Esa discusión parte, sin embargo, de una diferencia fundamental frente a la justicia ordinaria. La JEP fue diseñada para ofrecer sanciones diferenciadas a quienes reconocieran verdad y responsabilidad. Por eso, la aceptación de los hechos tiene consecuencias jurídicas distintas a las que tendría un proceso en el que el acusado negara su responsabilidad y posteriormente fuera condenado.

El sistema también contempla una respuesta más severa para quienes no reconozcan responsabilidad y sean declarados culpables después de un juicio adversarial. En esos casos pueden imponerse penas ordinarias de prisión, lo que demuestra que las sanciones restaurativas están vinculadas al reconocimiento de verdad y responsabilidad.

La decisión deja ahora un reto considerable para la JEP: vigilar que los siete antiguos comandantes cumplan efectivamente las sanciones. La eficacia de la sentencia no dependerá solamente de su publicación, sino de que los proyectos restaurativos produzcan resultados verificables y tengan un impacto real sobre las víctimas.

También será determinante el cumplimiento de las obligaciones relacionadas con la verdad. Para las familias de personas desaparecidas, por ejemplo, una reparación efectiva no se limita a una sanción contra los antiguos comandantes: implica conocer qué ocurrió, dónde están sus familiares y, cuando sea posible, recuperar sus restos y garantizarles una sepultura digna.

La sentencia, por tanto, abre una nueva etapa.
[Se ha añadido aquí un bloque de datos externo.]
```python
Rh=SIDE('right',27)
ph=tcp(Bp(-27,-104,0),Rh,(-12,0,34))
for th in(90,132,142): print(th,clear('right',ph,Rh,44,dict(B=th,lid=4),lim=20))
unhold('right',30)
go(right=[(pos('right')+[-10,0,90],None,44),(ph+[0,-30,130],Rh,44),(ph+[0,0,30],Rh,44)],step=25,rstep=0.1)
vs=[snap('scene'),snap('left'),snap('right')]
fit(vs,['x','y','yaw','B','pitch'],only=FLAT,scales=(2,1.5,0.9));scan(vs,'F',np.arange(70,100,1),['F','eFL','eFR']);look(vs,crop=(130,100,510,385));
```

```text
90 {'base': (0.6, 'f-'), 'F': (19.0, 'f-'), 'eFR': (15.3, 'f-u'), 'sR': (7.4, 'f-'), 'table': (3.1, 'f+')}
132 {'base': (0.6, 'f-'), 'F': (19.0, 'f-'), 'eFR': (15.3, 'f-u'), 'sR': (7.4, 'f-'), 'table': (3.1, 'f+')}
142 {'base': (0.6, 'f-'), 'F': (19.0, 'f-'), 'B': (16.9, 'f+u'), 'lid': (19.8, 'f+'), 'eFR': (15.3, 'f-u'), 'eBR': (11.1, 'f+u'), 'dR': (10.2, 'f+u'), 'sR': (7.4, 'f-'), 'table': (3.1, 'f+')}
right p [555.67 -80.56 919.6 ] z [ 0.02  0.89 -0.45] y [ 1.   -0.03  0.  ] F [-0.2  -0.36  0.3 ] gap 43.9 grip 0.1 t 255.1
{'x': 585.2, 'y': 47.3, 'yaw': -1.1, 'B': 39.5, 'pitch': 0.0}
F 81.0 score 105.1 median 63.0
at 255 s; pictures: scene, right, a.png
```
Después de años de investigaciones, reconocimientos y contrastación de testimonios, los siete exjefes del último Secretariado aceptaron las sanciones por una política que dejó decenas de miles de víctimas. Ahora comienza la fase en la que la justicia transicional deberá demostrar si esas sanciones pueden traducirse en verdad, reparación y acciones concretas para quienes padecieron el secuestro.

El caso deja además una pregunta que seguirá acompañando a la JEP: ¿puede una sanción restaurativa de hasta ocho años responder proporcionalmente a una política que produjo 21.936 secuestros y graves privaciones de la libertad? La respuesta dependerá, en buena medida, de cómo se ejecuten las sanciones y de lo que las víctimas reciban a cambio de ese reconocimiento de responsabilidad.